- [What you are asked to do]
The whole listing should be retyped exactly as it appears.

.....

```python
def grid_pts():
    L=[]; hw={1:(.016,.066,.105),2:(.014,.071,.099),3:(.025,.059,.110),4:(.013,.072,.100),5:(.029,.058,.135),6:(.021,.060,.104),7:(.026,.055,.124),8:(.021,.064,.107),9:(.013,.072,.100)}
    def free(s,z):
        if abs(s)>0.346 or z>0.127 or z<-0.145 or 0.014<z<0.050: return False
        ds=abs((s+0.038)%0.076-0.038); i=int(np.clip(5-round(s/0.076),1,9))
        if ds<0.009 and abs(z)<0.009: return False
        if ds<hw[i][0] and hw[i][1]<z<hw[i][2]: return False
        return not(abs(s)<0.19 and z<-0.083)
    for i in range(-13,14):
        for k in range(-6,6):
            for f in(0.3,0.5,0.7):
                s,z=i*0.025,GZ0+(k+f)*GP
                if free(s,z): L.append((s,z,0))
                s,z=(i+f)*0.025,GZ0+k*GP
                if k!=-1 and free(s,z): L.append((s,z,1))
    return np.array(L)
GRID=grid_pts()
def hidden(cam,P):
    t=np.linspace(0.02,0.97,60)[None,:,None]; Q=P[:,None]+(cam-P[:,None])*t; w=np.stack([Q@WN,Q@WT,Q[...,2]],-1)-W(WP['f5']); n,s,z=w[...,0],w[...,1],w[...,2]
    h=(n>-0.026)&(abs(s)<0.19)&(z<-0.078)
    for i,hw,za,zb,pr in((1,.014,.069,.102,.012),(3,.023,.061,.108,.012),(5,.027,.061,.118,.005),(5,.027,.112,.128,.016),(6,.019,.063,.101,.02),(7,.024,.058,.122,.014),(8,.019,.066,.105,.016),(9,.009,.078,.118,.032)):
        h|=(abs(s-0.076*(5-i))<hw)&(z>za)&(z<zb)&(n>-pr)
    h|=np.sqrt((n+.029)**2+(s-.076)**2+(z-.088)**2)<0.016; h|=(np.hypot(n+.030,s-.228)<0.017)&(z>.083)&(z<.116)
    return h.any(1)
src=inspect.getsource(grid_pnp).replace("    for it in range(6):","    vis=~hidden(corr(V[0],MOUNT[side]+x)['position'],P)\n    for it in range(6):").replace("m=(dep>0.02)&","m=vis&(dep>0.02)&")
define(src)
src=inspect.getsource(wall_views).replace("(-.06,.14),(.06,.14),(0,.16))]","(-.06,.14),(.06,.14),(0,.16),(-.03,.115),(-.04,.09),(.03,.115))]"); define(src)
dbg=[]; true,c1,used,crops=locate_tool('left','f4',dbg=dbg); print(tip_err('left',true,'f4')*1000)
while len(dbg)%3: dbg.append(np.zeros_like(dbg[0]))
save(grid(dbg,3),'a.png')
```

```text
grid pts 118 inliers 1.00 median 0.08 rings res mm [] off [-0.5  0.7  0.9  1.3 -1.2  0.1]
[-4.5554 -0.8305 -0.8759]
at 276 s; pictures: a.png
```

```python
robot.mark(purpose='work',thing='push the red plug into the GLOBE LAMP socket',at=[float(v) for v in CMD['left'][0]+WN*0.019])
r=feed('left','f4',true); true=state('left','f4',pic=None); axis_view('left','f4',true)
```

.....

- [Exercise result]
```python
def grid_pts():
    L=[]; hw={1:(.016,.066,.105),2:(.014,.071,.099),3:(.025,.059,.110),4:(.013,.072,.100),5:(.029,.058,.135),6:(.021,.060,.104),7:(.026,.055,.124),8:(.021,.064,.107),9:(.013,.072,.100)}
    def free(s,z):
        if abs(s)>0.346 or z>0.127 or z<-0.145 or 0.014<z<0.050: return False
        ds=abs((s+0.038)%0.076-0.038); i=int(np.clip(5-round(s/0.076),1,9))
        if ds<0.009 and abs(z)<0.009: return False
        if ds<hw[i][0] and hw[i][1]<z<hw[i][2]: return False
        return not(abs(s)<0.19 and z<-0.083)
    for i in range(-13,14):
        for k in range(-6,6):
            for f in(0.3,0.5,0.7):
                s,z=i*0.025,GZ0+(k+f)*GP
                if free(s,z): L.append((s,z,0))
                s,z=(i+f)*0.025,GZ0+k*GP
                if k!=-1 and free(s,z): L.append((s,z,1))
    return np.array(L)
GRID=grid_pts()
def hidden(cam,P):
    t=np.linspace(0.02,0.97,60)[None,:,None]; Q=P[:,None]+(cam-P[:,None])*t; w=np.stack([Q@WN,Q@WT,Q[...,2]],-1)-W(WP['f5']); n,s,z=w[...,0],w[...,1],w[...,2]
    h=(n>-0.026)&(abs(s)<0.19)&(z<-0.078)
    for i,hw,za,zb,pr in((1,.014,.069,.102,.012),(3,.023,.061,.108,.012),(5,.027,.061,.118,.005),(5,.027,.112,.128,.016),(6,.019,.063,.101,.02),(7,.024,.058,.122,.014),(8,.019,.066,.105,.016),(9,.009,.078,.118,.032)):
        h|=(abs(s-0.076*(5-i))<hw)&(z>za)&(z<zb)&(n>-pr)
    h|=np.sqrt((n+.029)**2+(s-.076)**2+(z-.088)**2)<0.016; h|=(np.hypot(n+.030,s-.228)<0.017)&(z>.083)&(z<.116)
    return h.any(1)
src=inspect.getsource(grid_pnp).replace("    for it in range(6):","    vis=~hidden(corr(V[0],MOUNT[side]+x)['position'],P)\n    for it in range(6):").replace("m=(dep>0.02)&","m=vis&(dep>0.02)&")
define(src)
src=inspect.getsource(wall_views).replace("(-.06,.14),(.06,.14),(0,.16))]","(-.06,.14),(.06,.14),(0,.16),(-.03,.115),(-.04,.09),(.03,.115))]"); define(src)
dbg=[]; true,c1,used,crops=locate_tool('left','f4',dbg=dbg); print(tip_err('left',true,'f4')*1000)
while len(dbg)%3: dbg.append(np.zeros_like(dbg[0]))
save(grid(dbg,3),'a.png')
```

```text
grid pts 118 inliers 1.00 median 0.08 rings res mm [] off [-0.5  0.7  0.9  1.3 -1.2  0.1]
[-4.5554 -0.8305 -0.8759]
at 276 s; pictures: a.png
```

```python
robot.mark(purpose='work',thing='push the red plug into the GLOBE LAMP socket',at=[float(v) for v in CMD['left'][0]+WN*0.019])
r=feed('left','f4',true); true=state('left','f4',pic=None); axis_view('left','f4',true)
```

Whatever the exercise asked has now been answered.